Macros and generics

Is there a way to use generic parameters in macros (either macro_rules macro or plugin type of macros) ?

Currently when I'm trying to do something like that it fails at compile time (error below code)

Thanks :slight_smile:

struct HelloWorld;
impl HelloWorld {
    fn hello_world() {
        println!("Hello world !!!");
    }
}

macro_rules! say_hello {
    ($generic:ty) => {
        $generic::hello_world();
    }
}

fn say_hello<T>(msg: &str) {
    say_hello!(T);
}

fn main() {
    say_hello::<HelloWorld>("world");
}

Compiler error =>

error[E0599]: no function or associated item named `hello_world` found for type `T` in the current scope
  --> tests/dummy.rs:36:16
   |
31 | |         $generic::hello_world();
   | |_____________________________^
...
36 |       say_hello!(T);
   |  _____-----------^--
   | |     |
   | |     in this macro invocation
1 Like

The problem here is not the macro, but the code. You can just try to compile the same code without the macro and you will get the same function. The issue is that you have not told the compiler in any way that T has a function hello_world so when you do T::hello_world() it tells you exactly that. Potentially what you want is (I've intentionally kept your macro):

struct HelloWorld;

trait SayHello {
   fn hello_world() {
        println!("Hello world !!!");
    }
}

impl SayHello for HelloWorld {}

macro_rules! say_hello {
    ($generic:ty) => {
        $generic::hello_world();
    }
}

fn say_hello<T: SayHello>(msg: &str) {
    say_hello!(T);
}

fn main() {
    say_hello::<HelloWorld>("world");
}

Now this will not compile with the error:

error: expected expression, found `T`
  --> src/main.rs:13:9
   |
13 |         $generic::hello_world();
   |         ^^^^^^^^

Now this error is another beast and indeed rust does not allow to do this with macros as far as I'm aware.

Indeed my bad, thanks for the correction.

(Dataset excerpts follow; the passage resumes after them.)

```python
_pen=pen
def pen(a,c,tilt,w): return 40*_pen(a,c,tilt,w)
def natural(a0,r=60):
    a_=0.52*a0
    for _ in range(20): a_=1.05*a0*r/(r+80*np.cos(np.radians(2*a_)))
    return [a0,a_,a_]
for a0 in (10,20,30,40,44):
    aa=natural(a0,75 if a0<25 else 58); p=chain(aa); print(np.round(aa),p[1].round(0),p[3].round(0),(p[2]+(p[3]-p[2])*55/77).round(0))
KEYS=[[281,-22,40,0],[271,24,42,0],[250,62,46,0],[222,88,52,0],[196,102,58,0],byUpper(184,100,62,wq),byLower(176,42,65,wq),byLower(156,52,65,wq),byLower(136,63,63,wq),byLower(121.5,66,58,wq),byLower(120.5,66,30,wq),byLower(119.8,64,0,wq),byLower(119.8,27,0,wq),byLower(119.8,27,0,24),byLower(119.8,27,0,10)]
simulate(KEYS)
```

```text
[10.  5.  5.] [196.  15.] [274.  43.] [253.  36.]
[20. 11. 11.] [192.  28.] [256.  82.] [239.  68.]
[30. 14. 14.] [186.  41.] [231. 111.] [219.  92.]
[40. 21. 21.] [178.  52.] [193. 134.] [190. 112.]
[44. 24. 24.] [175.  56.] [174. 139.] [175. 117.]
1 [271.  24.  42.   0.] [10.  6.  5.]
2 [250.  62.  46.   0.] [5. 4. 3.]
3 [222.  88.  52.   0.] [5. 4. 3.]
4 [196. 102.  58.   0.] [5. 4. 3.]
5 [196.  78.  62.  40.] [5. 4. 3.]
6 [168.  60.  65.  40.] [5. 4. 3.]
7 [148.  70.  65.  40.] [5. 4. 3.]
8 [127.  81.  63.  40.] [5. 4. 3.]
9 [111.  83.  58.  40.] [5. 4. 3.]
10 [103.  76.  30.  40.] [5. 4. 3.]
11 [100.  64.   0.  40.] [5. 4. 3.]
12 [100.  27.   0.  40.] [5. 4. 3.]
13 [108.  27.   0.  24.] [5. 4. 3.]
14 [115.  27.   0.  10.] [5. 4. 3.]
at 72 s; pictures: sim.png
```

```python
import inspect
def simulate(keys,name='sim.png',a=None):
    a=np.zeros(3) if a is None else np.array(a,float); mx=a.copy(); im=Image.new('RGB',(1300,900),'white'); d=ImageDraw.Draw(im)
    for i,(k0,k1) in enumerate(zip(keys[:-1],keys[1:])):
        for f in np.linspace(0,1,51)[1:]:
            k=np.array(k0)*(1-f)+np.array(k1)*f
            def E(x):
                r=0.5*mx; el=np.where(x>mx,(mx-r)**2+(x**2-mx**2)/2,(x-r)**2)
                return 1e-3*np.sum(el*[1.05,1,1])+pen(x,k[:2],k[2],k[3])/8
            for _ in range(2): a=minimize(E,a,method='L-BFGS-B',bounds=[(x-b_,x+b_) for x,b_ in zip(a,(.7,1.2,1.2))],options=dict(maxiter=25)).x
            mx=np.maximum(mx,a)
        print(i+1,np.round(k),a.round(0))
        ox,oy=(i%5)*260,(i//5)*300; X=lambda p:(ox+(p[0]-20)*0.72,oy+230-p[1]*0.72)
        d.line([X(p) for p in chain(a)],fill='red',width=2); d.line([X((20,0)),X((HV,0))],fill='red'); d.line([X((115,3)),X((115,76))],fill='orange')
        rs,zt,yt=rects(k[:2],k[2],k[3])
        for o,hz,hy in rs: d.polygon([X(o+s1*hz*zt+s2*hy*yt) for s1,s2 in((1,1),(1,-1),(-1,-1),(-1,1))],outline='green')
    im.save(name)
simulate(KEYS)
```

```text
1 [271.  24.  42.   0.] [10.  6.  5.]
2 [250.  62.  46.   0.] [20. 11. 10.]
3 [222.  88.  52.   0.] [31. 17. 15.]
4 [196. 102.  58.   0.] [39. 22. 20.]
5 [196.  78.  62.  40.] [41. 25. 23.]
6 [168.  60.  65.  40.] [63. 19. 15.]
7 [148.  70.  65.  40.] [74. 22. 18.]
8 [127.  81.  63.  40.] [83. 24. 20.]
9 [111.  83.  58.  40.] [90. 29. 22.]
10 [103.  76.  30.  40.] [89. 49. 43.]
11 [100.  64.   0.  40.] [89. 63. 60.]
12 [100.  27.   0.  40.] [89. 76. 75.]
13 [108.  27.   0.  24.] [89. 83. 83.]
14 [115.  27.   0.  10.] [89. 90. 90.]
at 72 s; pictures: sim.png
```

I'll try with "macro 2.0" then see if it works

It looks like the compiler correctly points out the error. You want an expr, not a type. The two are subtly different here, which becomes more clear if you consider generics. The type Vec<u8> would be invalid if inserted here. Instead you would need Vec::<u8> which is an expression.

The correct way to write that in a macro is:

<$generic>::hello_world();

That works with types like Vec<u8> as well, as @droundy mentioned.

Even more correct, in case there is more than one hello_world method in scope:

<$generic as SayHello>::hello_world();
4 Likes

Learning something new every day! Thanks for the explanation did not know about this.